For PEMs aimed towards biological applications, the impact of changing the electrolyte solution is of interest as it changes their physical properties and their ability to interact with biomolecules. In this work, we have chosen to investigate the influence of electrolyte change (between formation and physiological conditions) on the multilayer itself, and the subsequent interactions with a relevant enzyme from a biomaterials perspective. The PEM used in this work was composed of Fucus vesiculosus fucoidan, a sulfated polyanion sourced from brown seaweed, and Protosan a type of chitosan (deacetylated chitin polycation) derived from fungi. Both polymers have potential application as anti-pathogenic materials [44], [45]. Both polymers used are pharmaceutical grade materials, and therefore are ideal for the study of surface coatings that have potential for clinical applications.

The enzyme used in this work is lysozyme (LYZ), a positively charged protein of approximately 14 kDa which is predominantly found in secretory fluids, including tears [46], [47]. Lysozyme is responsible for the catalytic hydrolysis of β(1 → 4) glycosidic linkages at the C₄ atom within an N-acetyl-d-glucosamine unit. These glycosidic linkages can be found within chitosan, a constituent of our PEM films. Chitosan has been shown to be degraded by lysozyme in chitosan/hyaluronic acid PEMs [48]. Fucoidan contains α(1 → 3) glycosidic linkages [49], and therefore cannot be hydrolysed by lysozyme. Catalytic hydrolysis is the reason behind the anti-bacterial nature of lysozyme; it degrades the cell wall of gram-positive bacteria through its action on peptidoglycan [47]. Creating a PEM film composed of anti-pathogenic polyelectrolytes with the ability to harvest lysozyme from tears may have an application as an antibacterial coating for contact lenses that act by exploiting and enhancing the body’s natural defenses.
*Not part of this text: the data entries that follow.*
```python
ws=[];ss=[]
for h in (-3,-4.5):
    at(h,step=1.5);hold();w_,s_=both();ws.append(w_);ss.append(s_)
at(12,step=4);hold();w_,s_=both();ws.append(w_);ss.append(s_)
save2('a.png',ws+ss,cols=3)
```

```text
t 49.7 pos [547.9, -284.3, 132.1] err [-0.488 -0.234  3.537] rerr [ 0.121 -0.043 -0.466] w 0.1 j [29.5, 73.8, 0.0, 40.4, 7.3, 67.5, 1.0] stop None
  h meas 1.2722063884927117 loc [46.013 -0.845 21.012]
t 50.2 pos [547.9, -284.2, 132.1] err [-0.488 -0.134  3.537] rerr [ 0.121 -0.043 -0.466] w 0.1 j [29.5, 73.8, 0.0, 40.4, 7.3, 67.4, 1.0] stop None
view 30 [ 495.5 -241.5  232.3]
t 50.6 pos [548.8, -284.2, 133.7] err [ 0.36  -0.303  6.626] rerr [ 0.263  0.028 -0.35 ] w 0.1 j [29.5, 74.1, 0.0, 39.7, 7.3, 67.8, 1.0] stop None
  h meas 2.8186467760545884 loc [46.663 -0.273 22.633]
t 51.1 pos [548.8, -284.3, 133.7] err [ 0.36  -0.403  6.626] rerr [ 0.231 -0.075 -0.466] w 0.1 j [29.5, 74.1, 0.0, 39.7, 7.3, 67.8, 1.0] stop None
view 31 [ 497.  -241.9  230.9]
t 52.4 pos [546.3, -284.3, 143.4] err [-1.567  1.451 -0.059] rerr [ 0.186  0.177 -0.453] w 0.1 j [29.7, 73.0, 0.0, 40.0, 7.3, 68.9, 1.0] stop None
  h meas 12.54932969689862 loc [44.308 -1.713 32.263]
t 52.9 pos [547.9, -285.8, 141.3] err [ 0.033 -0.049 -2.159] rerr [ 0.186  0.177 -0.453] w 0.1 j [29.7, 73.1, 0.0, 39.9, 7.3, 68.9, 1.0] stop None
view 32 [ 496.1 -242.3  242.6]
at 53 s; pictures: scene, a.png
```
To get a clear sense of the chemical and physical changes within the PEM during formation, electrolyte change, and exposure to an enzyme, we have chosen to use attenuated total reflection (ATR) FTIR. Critically, we have made use of ATR internal reflection element (IRE) materials that have allowed us to selectively study penetration and diffusion within the PEM, and separate this process from surface adsorption onto the PEM. In addition to obtaining information on the chemical changes that occur during PBS and enzyme exposure, we have used atomic force microscopy (AFM) imaging to determine the physical changes in the film, including morphology, thickness, and rigidity. These two techniques have provided a detailed picture of the evolution of the PEM during exposure to a simulated biological environment.